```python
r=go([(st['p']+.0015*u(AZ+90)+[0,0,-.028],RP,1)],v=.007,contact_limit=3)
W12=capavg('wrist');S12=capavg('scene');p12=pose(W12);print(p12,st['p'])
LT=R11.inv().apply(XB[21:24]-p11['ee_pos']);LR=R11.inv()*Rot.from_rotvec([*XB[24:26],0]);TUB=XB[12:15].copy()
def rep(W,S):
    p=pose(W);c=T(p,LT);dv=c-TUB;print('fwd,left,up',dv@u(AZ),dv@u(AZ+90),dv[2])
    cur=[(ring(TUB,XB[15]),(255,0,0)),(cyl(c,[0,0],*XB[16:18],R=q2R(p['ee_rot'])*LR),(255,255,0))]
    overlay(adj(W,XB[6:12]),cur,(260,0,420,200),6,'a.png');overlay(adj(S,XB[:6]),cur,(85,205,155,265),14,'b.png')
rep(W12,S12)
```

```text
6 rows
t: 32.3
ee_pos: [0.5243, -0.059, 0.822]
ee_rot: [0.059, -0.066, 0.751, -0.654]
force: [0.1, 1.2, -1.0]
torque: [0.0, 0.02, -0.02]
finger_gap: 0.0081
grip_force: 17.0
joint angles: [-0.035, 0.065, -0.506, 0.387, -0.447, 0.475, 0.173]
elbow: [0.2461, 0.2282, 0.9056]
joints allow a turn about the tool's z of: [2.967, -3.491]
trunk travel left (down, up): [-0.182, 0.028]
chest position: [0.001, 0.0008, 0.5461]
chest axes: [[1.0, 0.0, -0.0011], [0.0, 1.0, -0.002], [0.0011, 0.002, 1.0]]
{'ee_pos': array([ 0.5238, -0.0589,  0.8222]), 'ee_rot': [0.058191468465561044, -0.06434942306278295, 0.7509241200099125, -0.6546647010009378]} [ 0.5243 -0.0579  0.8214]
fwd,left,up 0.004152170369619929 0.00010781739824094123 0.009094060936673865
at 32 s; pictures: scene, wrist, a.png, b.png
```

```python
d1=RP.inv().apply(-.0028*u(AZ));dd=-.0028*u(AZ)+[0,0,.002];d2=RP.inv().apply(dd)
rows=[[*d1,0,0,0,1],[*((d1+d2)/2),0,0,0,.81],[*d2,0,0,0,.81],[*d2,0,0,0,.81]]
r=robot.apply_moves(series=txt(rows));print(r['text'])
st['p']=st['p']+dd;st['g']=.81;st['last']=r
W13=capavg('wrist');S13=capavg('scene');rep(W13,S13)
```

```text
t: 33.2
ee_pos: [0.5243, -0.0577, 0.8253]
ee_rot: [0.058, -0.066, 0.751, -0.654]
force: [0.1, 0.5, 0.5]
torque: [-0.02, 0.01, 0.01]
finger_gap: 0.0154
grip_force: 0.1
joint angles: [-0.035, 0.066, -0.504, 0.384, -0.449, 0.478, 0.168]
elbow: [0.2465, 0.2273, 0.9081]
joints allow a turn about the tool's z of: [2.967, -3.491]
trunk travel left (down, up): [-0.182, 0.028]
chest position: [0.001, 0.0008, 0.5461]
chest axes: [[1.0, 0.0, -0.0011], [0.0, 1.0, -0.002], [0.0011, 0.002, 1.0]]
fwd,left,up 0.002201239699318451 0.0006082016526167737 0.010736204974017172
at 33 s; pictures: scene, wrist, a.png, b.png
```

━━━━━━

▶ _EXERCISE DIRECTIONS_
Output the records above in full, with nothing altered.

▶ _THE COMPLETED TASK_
```python
r=go([(st['p']+.0015*u(AZ+90)+[0,0,-.028],RP,1)],v=.007,contact_limit=3)
W12=capavg('wrist');S12=capavg('scene');p12=pose(W12);print(p12,st['p'])
LT=R11.inv().apply(XB[21:24]-p11['ee_pos']);LR=R11.inv()*Rot.from_rotvec([*XB[24:26],0]);TUB=XB[12:15].copy()
def rep(W,S):
    p=pose(W);c=T(p,LT);dv=c-TUB;print('fwd,left,up',dv@u(AZ),dv@u(AZ+90),dv[2])
    cur=[(ring(TUB,XB[15]),(255,0,0)),(cyl(c,[0,0],*XB[16:18],R=q2R(p['ee_rot'])*LR),(255,255,0))]
    overlay(adj(W,XB[6:12]),cur,(260,0,420,200),6,'a.png');overlay(adj(S,XB[:6]),cur,(85,205,155,265),14,'b.png')
rep(W12,S12)
```

```text
6 rows
t: 32.3
ee_pos: [0.5243, -0.059, 0.822]
ee_rot: [0.059, -0.066, 0.751, -0.654]
force: [0.1, 1.2, -1.0]
torque: [0.0, 0.02, -0.02]
finger_gap: 0.0081
grip_force: 17.0
joint angles: [-0.035, 0.065, -0.506, 0.387, -0.447, 0.475, 0.173]
elbow: [0.2461, 0.2282, 0.9056]
joints allow a turn about the tool's z of: [2.967, -3.491]
trunk travel left (down, up): [-0.182, 0.028]
chest position: [0.001, 0.0008, 0.5461]
chest axes: [[1.0, 0.0, -0.0011], [0.0, 1.0, -0.002], [0.0011, 0.002, 1.0]]
{'ee_pos': array([ 0.5238, -0.0589,  0.8222]), 'ee_rot': [0.058191468465561044, -0.06434942306278295, 0.7509241200099125, -0.6546647010009378]} [ 0.5243 -0.0579  0.8214]
fwd,left,up 0.004152170369619929 0.00010781739824094123 0.009094060936673865
at 32 s; pictures: scene, wrist, a.png, b.png
```

```python
d1=RP.inv().apply(-.0028*u(AZ));dd=-.0028*u(AZ)+[0,0,.002];d2=RP.inv().apply(dd)
rows=[[*d1,0,0,0,1],[*((d1+d2)/2),0,0,0,.81],[*d2,0,0,0,.81],[*d2,0,0,0,.81]]
r=robot.apply_moves(series=txt(rows));print(r['text'])
st['p']=st['p']+dd;st['g']=.81;st['last']=r
W13=capavg('wrist');S13=capavg('scene');rep(W13,S13)
```

```text
t: 33.2
ee_pos: [0.5243, -0.0577, 0.8253]
ee_rot: [0.058, -0.066, 0.751, -0.654]
force: [0.1, 0.5, 0.5]
torque: [-0.02, 0.01, 0.01]
finger_gap: 0.0154
grip_force: 0.1
joint angles: [-0.035, 0.066, -0.504, 0.384, -0.449, 0.478, 0.168]
elbow: [0.2465, 0.2273, 0.9081]
joints allow a turn about the tool's z of: [2.967, -3.491]
trunk travel left (down, up): [-0.182, 0.028]
chest position: [0.001, 0.0008, 0.5461]
chest axes: [[1.0, 0.0, -0.0011], [0.0, 1.0, -0.002], [0.0011, 0.002, 1.0]]
fwd,left,up 0.002201239699318451 0.0006082016526167737 0.010736204974017172
at 33 s; pictures: scene, wrist, a.png, b.png
```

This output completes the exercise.